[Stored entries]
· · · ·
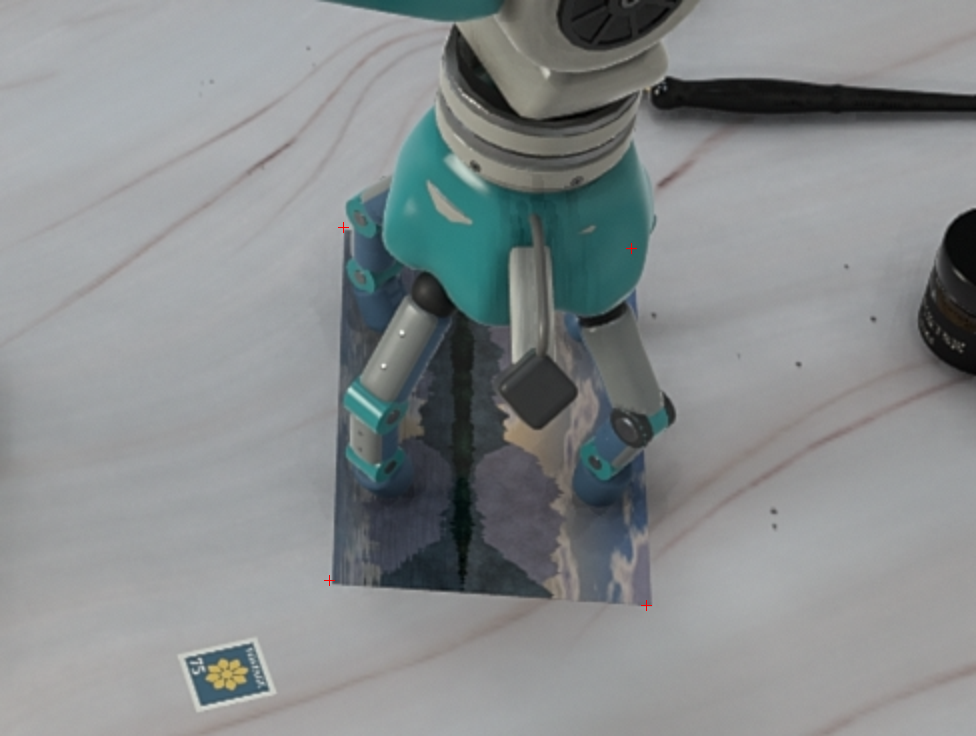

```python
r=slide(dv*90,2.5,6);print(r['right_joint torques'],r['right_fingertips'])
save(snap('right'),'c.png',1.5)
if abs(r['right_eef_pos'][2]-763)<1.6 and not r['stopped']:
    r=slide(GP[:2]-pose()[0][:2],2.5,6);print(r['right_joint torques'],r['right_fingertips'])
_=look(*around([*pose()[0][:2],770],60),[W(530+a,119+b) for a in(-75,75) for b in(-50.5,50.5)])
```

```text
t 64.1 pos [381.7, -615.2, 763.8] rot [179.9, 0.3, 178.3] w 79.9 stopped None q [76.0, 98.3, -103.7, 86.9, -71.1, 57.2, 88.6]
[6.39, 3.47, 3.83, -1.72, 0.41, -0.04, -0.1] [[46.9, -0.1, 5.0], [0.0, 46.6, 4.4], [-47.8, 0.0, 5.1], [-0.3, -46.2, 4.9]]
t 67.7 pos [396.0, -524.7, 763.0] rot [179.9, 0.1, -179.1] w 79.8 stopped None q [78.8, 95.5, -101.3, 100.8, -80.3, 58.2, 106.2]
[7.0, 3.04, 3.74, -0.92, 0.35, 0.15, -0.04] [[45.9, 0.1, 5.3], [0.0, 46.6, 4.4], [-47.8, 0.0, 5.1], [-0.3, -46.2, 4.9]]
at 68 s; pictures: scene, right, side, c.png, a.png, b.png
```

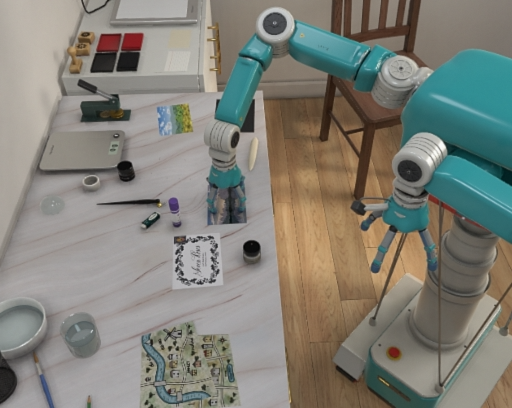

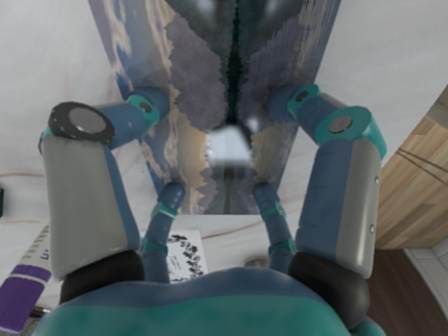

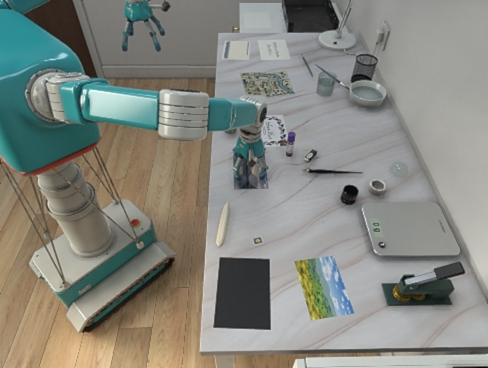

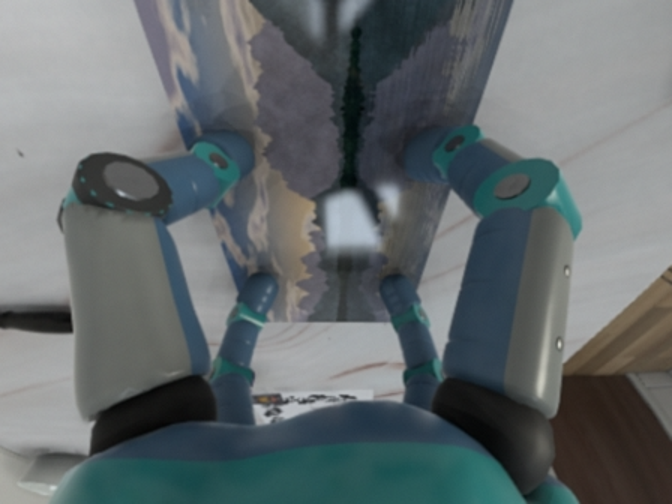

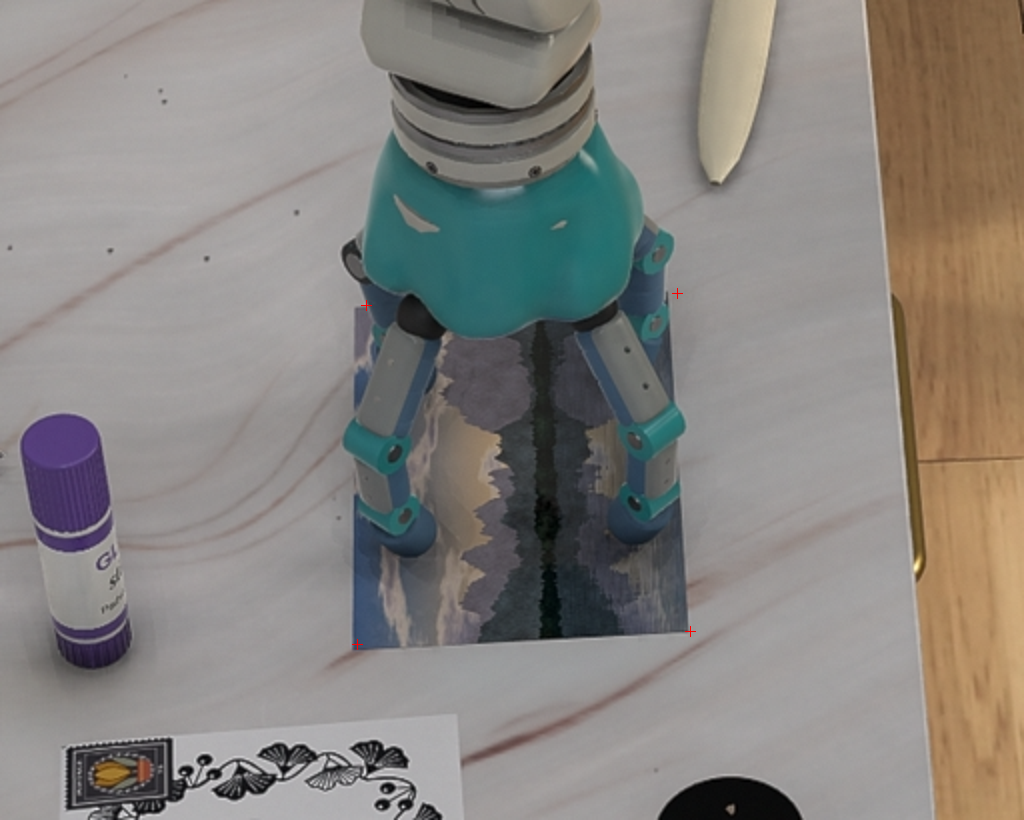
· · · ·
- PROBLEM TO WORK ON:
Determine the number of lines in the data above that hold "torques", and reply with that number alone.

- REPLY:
2